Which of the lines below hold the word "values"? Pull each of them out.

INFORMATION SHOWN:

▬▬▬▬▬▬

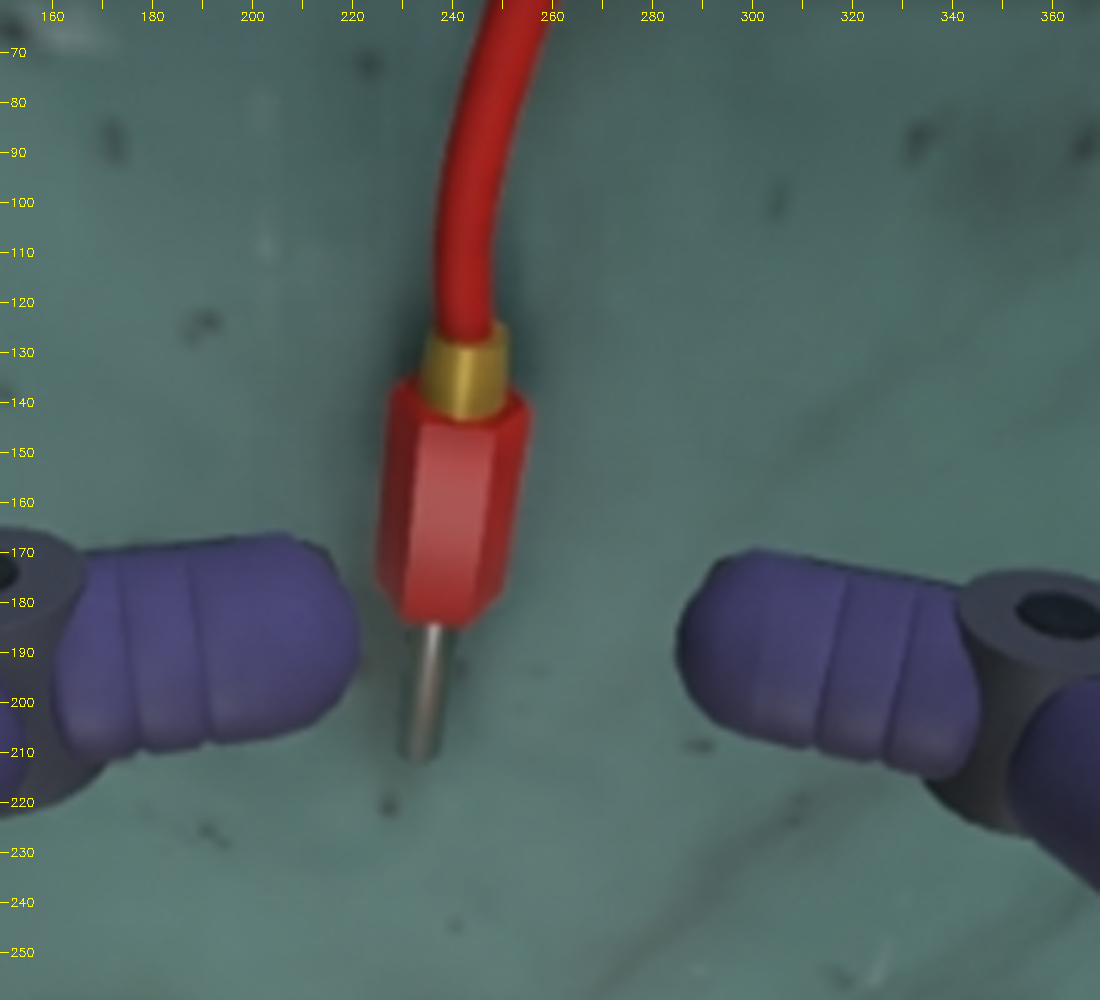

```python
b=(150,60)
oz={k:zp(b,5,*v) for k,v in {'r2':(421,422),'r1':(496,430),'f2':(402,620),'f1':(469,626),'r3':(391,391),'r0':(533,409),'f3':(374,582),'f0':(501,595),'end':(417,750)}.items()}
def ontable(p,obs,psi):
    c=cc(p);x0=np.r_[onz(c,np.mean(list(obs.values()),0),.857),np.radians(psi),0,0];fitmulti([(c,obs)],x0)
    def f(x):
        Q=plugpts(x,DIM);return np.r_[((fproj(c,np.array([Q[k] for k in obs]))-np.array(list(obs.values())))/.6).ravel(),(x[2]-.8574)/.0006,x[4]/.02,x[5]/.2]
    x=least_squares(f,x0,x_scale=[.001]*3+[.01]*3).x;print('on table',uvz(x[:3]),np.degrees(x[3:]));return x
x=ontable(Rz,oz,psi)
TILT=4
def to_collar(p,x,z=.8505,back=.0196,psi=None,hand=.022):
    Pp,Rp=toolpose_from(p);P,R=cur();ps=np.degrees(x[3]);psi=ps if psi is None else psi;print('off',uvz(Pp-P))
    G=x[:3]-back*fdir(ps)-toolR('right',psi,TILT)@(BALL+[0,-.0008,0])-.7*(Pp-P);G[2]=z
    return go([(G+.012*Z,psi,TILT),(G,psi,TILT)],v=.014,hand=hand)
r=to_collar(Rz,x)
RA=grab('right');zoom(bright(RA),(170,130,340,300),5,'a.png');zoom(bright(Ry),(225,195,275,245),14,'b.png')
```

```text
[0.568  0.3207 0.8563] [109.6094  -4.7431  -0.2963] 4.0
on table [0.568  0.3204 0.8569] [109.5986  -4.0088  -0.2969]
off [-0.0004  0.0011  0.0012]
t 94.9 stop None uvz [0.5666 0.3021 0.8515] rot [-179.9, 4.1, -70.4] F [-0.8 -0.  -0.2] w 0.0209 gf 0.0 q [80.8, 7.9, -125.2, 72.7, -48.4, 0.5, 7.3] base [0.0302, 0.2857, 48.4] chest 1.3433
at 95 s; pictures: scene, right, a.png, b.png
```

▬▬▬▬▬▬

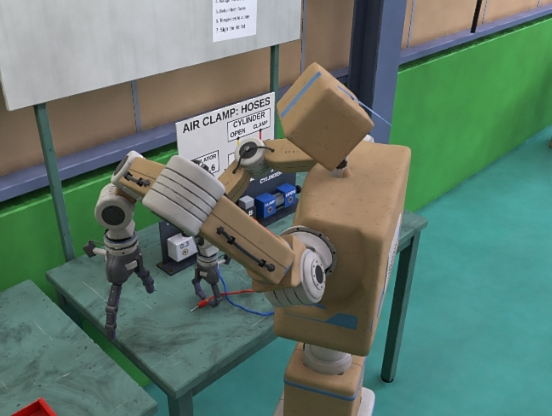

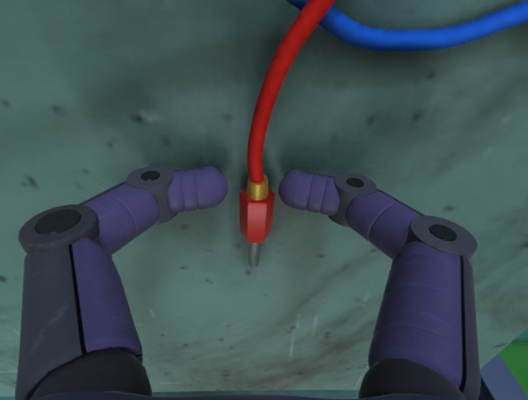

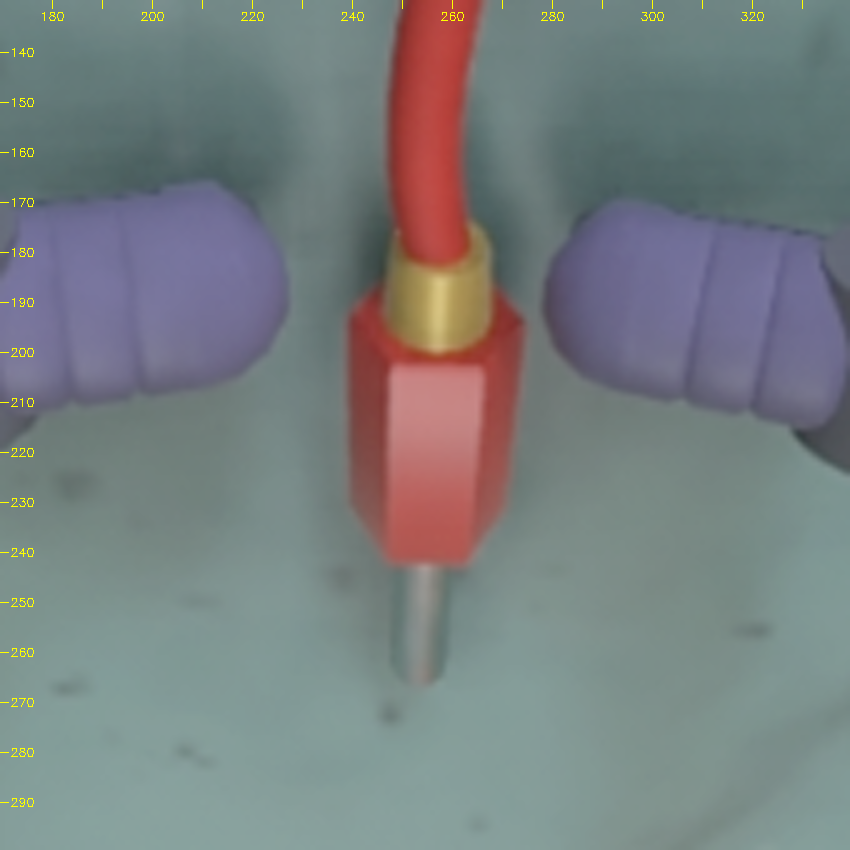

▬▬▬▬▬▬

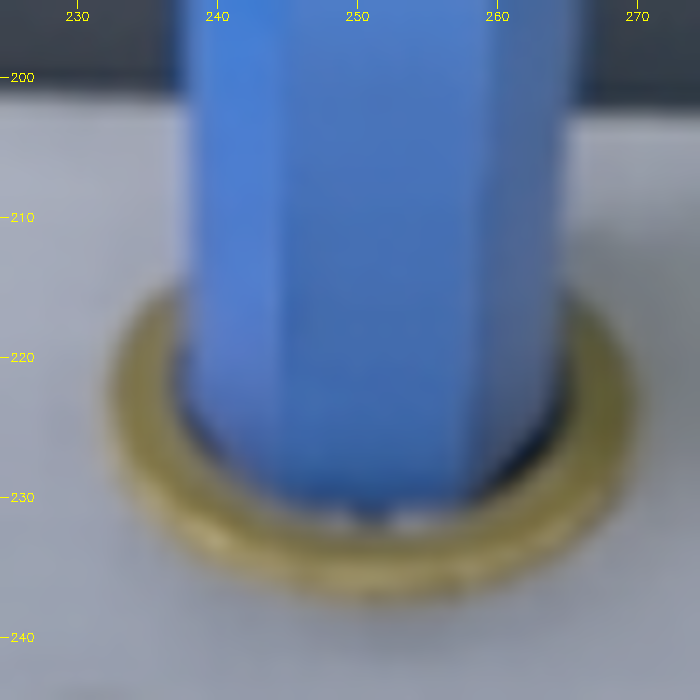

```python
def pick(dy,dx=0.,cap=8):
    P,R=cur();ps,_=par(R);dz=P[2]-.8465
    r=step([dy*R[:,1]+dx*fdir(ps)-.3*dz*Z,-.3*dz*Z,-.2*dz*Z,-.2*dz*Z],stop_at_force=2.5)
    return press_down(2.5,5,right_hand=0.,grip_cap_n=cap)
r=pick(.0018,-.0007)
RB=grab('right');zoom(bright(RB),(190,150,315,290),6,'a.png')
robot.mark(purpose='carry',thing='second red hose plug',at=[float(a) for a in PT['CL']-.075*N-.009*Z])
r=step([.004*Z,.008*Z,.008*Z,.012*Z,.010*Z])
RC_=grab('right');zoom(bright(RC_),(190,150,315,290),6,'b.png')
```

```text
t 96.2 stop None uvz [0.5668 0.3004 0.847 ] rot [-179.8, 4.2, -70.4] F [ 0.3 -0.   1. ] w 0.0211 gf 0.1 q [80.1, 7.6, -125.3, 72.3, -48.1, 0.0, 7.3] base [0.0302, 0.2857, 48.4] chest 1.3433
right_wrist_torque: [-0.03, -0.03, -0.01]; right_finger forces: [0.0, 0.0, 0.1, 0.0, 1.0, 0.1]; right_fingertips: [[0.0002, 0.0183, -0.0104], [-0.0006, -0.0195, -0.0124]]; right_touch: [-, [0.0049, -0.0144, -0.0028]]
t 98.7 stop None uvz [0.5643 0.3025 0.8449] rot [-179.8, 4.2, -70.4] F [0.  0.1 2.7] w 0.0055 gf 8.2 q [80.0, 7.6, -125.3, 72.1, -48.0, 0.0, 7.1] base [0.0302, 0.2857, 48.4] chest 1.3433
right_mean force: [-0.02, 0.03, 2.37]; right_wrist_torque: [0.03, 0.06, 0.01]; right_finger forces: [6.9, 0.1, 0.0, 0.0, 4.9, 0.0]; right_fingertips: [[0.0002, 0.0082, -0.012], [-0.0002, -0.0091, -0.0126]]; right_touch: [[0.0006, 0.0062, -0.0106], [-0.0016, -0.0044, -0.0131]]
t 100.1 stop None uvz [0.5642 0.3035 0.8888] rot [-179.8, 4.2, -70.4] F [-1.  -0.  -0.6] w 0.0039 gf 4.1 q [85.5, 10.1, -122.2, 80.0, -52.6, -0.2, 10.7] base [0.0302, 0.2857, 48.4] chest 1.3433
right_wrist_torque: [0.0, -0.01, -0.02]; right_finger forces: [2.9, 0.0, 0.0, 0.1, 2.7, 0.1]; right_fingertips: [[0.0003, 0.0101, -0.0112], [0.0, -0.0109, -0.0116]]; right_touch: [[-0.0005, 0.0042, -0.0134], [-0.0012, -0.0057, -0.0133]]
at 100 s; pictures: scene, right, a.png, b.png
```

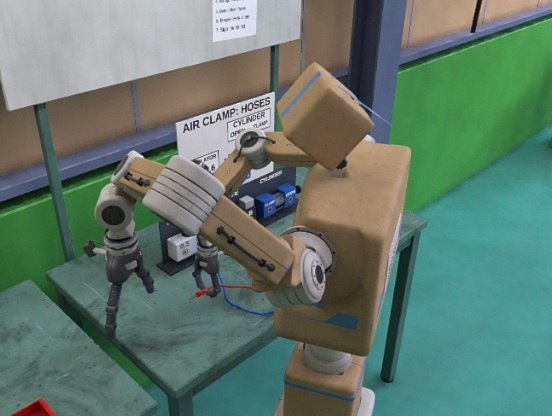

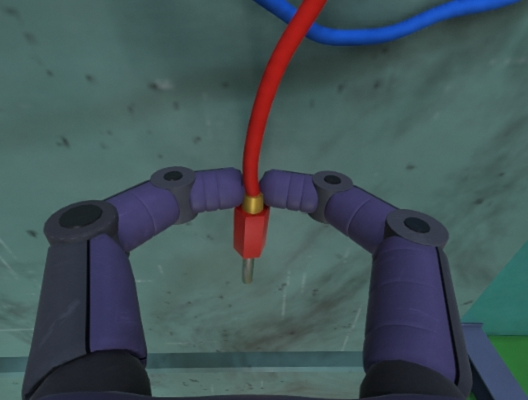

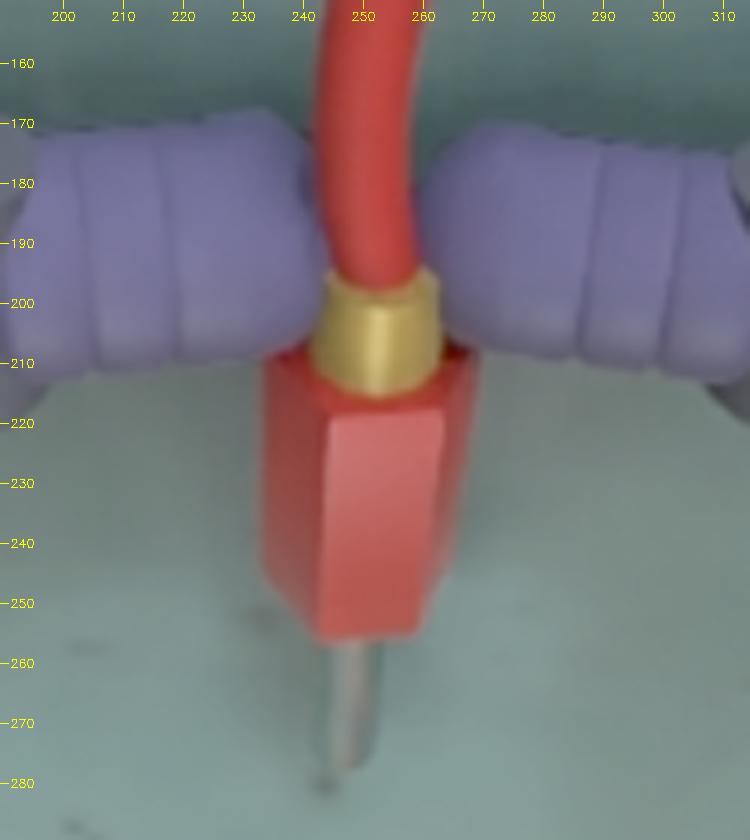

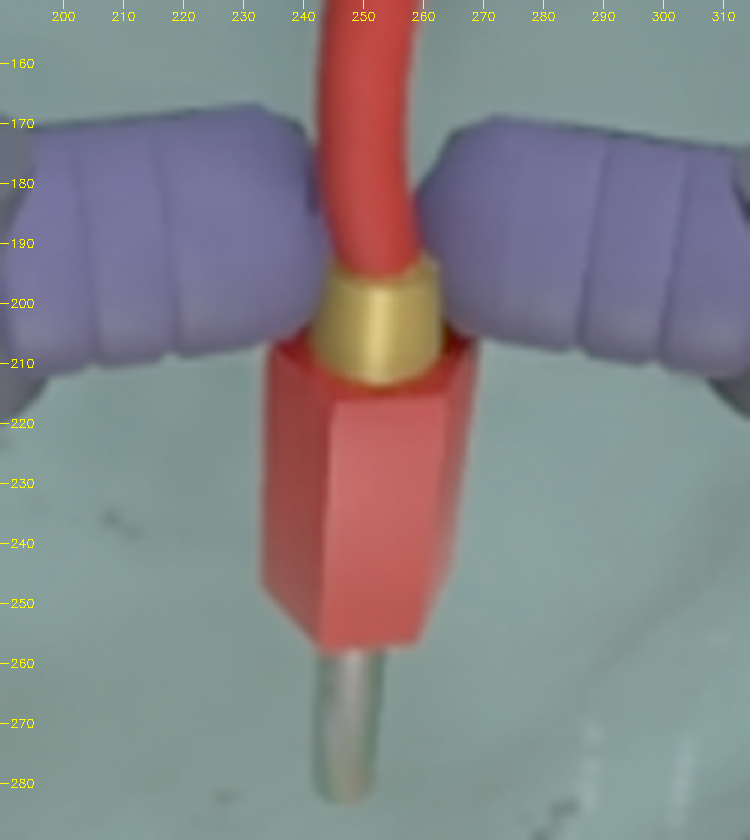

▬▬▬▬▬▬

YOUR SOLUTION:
    c=cc(p);x0=np.r_[onz(c,np.mean(list(obs.values()),0),.857),np.radians(psi),0,0];fitmulti([(c,obs)],x0)
        Q=plugpts(x,DIM);return np.r_[((fproj(c,np.array([Q[k] for k in obs]))-np.array(list(obs.values())))/.6).ravel(),(x[2]-.8574)/.0006,x[4]/.02,x[5]/.2]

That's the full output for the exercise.